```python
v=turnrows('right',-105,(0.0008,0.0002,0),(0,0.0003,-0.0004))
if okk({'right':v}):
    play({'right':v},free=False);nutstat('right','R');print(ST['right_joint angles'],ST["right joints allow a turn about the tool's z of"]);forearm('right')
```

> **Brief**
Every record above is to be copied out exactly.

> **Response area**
```python
v=turnrows('right',-105,(0.0008,0.0002,0),(0,0.0003,-0.0004))
if okk({'right':v}):
    play({'right':v},free=False);nutstat('right','R');print(ST['right_joint angles'],ST["right joints allow a turn about the tool's z of"]);forearm('right')
```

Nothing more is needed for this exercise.